Song received the award for her for work entitled “Semiparametric and Machine Learning Approaches for Big Data Challenges in Precision Medicine.” The main objective of her proposal is to develop cutting-edge and powerful semiparametric methods and machine learning tools to realize the promise of precision medicine via developing optimal individualized treatment regimes (ITR). Specifically, she aims to develop flexible and efficient and methods for discovering optimal ITRs, develop a general class of optimal ITRs, develop optimal ITRs with high-dimensional data, and develop optimal ITRs under population heterogeneity. She plans to integrate the research goals with her educational activities by supervising and training students, developing new courses, revising existing courses and providing outreach to K-12 educators and the scientific community and industry through collaborations.
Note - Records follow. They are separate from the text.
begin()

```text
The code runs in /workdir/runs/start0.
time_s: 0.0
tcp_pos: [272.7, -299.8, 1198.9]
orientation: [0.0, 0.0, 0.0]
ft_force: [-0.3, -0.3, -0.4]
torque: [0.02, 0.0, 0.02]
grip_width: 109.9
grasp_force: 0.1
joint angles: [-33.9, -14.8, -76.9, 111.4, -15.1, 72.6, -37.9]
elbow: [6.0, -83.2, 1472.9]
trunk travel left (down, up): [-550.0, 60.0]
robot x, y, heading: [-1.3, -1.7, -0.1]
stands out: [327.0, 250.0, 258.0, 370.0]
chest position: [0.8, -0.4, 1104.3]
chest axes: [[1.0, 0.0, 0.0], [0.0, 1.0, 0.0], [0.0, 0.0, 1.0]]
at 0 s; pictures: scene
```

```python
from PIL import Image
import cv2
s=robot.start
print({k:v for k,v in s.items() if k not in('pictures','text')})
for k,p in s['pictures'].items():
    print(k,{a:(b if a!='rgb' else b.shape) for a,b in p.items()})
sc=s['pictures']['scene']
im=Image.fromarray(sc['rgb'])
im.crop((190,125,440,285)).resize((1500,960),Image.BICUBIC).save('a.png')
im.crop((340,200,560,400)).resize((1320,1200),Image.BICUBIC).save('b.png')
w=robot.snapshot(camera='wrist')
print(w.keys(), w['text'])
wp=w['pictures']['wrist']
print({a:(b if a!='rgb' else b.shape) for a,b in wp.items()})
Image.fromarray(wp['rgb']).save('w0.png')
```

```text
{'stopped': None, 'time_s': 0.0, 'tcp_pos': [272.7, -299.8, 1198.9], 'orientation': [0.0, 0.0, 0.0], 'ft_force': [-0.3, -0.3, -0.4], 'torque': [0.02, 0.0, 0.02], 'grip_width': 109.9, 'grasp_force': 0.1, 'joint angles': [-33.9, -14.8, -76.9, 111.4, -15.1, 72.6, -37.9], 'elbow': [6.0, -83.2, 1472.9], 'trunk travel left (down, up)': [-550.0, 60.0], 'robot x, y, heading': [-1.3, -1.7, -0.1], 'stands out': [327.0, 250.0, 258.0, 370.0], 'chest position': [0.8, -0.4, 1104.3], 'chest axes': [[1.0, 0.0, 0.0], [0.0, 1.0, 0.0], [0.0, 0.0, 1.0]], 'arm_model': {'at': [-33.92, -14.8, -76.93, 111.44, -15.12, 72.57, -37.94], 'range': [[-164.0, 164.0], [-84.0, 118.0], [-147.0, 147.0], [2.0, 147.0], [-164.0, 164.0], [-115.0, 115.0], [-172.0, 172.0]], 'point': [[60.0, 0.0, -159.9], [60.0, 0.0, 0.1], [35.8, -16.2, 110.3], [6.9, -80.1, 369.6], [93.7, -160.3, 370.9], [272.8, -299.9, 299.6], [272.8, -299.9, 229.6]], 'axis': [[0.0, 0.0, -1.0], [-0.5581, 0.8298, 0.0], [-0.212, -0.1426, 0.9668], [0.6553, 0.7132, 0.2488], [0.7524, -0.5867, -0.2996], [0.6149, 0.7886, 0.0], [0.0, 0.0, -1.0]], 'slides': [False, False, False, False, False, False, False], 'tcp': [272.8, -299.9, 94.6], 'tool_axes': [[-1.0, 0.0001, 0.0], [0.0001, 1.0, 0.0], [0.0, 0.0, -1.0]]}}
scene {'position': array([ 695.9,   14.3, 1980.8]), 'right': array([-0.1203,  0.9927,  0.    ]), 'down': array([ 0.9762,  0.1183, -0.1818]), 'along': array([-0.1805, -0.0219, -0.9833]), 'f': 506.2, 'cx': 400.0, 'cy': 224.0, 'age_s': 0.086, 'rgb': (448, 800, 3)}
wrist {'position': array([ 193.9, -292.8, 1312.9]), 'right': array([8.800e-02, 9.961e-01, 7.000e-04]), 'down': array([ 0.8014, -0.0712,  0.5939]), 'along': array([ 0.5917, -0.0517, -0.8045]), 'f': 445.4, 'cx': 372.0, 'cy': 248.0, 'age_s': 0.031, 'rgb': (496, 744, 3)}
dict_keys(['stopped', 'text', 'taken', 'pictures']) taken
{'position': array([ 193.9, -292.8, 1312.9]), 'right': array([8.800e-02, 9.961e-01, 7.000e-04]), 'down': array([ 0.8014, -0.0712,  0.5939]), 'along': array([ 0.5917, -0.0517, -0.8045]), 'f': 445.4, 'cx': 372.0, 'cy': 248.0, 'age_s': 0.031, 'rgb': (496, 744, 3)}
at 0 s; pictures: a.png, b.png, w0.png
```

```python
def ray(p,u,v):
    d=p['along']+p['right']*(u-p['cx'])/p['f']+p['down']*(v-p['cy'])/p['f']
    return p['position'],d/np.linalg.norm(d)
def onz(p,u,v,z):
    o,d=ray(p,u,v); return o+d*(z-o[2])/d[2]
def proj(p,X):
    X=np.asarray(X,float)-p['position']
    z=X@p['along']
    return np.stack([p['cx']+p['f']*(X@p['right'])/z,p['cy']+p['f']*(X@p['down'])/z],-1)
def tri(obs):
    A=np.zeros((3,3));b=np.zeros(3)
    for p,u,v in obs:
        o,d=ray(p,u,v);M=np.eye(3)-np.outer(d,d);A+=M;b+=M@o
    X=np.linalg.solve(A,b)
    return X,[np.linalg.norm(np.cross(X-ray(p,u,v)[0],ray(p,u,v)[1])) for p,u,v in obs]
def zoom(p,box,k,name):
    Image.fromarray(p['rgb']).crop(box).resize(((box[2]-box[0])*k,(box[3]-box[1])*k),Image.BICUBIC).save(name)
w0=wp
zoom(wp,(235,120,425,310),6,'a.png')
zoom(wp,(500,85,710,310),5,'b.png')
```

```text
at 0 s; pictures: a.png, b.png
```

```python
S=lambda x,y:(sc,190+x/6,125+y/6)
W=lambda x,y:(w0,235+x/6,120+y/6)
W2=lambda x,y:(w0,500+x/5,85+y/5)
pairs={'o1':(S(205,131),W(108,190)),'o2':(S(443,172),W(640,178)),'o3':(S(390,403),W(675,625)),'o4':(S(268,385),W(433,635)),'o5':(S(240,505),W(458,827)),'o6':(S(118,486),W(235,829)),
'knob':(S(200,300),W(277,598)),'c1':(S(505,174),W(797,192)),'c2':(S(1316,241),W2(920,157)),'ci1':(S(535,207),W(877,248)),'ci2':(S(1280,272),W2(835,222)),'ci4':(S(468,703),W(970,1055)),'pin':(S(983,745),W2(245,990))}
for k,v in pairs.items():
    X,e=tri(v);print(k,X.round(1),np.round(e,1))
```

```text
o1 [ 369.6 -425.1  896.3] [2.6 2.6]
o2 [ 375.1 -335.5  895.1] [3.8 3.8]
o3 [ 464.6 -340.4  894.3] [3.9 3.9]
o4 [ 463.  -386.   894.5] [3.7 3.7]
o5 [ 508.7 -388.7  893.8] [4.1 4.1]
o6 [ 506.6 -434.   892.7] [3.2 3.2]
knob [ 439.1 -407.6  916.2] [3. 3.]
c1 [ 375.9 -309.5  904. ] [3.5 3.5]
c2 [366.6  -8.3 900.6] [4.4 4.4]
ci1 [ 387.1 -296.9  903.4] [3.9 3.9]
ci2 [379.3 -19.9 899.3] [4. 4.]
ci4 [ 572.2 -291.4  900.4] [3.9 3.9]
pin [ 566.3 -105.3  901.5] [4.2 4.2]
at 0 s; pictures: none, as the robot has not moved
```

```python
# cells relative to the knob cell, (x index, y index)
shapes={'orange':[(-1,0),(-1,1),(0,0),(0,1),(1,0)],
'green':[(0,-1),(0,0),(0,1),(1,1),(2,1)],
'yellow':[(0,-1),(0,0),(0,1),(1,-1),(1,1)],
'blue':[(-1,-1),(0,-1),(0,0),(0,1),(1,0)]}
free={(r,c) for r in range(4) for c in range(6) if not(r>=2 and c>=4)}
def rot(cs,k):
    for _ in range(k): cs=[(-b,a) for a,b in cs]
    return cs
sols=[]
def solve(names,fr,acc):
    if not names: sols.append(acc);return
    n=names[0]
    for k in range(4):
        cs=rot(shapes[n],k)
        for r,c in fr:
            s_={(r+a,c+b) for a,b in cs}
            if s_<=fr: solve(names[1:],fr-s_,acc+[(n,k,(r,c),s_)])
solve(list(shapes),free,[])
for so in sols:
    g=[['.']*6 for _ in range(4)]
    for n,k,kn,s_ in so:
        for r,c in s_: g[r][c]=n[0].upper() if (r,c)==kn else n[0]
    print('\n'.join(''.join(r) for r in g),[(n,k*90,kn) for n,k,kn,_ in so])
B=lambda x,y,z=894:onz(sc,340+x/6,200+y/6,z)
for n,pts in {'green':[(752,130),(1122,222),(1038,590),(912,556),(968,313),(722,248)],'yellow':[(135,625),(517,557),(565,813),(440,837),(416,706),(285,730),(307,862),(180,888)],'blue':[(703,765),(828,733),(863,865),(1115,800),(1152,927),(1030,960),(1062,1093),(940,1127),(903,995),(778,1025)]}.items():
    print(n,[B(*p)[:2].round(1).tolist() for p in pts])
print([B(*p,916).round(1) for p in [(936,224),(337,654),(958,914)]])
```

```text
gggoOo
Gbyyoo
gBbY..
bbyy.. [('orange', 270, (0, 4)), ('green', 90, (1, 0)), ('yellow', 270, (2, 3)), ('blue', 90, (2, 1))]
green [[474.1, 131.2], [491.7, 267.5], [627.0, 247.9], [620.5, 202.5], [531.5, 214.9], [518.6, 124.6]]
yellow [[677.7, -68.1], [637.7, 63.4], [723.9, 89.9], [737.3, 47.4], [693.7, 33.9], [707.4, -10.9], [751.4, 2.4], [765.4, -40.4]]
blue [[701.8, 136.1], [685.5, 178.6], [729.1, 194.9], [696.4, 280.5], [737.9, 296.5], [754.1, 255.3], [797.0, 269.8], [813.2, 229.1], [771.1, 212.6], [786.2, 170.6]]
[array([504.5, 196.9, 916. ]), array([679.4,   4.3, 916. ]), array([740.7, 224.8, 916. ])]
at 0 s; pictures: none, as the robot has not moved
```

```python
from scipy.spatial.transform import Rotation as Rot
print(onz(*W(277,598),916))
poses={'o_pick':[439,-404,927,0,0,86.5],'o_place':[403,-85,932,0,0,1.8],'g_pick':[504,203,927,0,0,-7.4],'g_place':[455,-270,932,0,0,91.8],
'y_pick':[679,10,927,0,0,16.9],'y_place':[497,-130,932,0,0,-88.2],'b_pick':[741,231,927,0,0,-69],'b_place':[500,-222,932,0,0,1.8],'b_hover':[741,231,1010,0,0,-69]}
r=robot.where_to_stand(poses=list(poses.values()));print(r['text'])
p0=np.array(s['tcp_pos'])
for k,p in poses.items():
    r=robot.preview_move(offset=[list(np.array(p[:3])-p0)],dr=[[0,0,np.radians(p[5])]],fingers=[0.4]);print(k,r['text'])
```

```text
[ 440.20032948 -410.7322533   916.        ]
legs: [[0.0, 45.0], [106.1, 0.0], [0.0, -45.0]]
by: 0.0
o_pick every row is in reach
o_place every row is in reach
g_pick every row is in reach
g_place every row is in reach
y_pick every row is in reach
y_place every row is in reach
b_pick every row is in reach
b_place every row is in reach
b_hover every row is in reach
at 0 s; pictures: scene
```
“The proposed work will contribute to both fields of semiparametric inference and machine learning. Machine learning methods have rarely been studied for doubly-robust estimation and optimal ITRs with NP-dimensionality,” Song said. “The theoretical developments that include driving nonasymptotic distribution, risk bounds and new empirical process technical tools are challenging. The theory to be developed in this project will be fundamentally important and generally applicable for studying semiparametric models in the high-dimensional setting.”

Using semiparametric and machine learning methods for precision medicine is an emerging novel area. “The clinical findings from my collaboration with medical practitioners will lead to major progress in addressing important clinical questions on the treatment recommendations for breast cancer patients, colon cancer patients and colorectal cancer patients,” Song said. Her proposed work is directly related to the White House Precision Medicine Initiative and she expects that it will help accelerate the discovery of new personalized treatment strategies.

Laber received a CAREER award for his work entitled, “Big computation and the management of emerging infectious diseases.” The methodology proposed in the grant can be used to translate real-time data on emerging infectious diseases, like the Middle Eastern Respiratory Syndrome and superbugs, into recommendations about where, when and to whom to apply interventions so as to minimize the negative impacts of the disease while reducing overall resource consumption. The grant has three primary subprojects:

  1. online, simulation-based planning,
  2. interpretable allocation strategies using priority lists
  3. approximation error bounds that account for computational expenditure.

“A common thread through these three subprojects is the connection of difficult statistical estimation problems with well-established algorithms in machine learning,” Laber said.

Outreach to the community is a major educational objective. “We are using artificial intelligence in videogames to teach high-school students and undergraduates about real-time data-driven decision making. My students Maria Jahja, Nick Meyer, Robert Pehlman, Shuping Ruan and Longshaokan Wang have been doing amazing work on developing games and tutorials,” Laber said.

His long-term goal is to create a principled framework for translating heterogeneous data streams on the current status of an epidemic into recommendations about optimal treatment allocation. “Such a framework could have tremendous positive impacts on public health across the world,” he said.